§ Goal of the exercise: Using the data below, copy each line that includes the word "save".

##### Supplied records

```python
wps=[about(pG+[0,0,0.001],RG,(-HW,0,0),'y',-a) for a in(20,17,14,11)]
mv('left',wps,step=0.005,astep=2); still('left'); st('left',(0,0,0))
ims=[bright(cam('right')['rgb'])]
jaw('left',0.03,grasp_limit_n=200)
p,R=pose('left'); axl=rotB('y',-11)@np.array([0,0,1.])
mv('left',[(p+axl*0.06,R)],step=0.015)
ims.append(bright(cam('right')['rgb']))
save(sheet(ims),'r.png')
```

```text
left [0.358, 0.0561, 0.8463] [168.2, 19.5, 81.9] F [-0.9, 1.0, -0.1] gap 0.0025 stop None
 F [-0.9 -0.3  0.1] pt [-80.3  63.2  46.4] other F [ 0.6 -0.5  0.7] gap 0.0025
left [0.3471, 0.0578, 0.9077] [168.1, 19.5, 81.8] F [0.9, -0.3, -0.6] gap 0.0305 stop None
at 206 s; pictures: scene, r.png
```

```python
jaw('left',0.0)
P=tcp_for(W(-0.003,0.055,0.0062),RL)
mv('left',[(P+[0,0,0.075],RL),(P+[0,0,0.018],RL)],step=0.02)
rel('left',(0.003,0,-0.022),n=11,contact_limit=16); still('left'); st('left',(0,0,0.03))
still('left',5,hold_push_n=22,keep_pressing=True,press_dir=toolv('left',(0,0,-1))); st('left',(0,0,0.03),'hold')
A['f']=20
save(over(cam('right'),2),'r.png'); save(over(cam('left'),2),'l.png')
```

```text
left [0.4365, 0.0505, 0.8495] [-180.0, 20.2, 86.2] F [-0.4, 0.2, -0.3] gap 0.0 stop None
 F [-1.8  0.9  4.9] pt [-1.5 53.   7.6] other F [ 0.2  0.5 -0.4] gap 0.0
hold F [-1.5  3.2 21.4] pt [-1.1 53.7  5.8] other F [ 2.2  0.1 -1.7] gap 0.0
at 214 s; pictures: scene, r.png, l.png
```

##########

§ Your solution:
save(sheet(ims),'r.png')
save(over(cam('right'),2),'r.png'); save(over(cam('left'),2),'l.png')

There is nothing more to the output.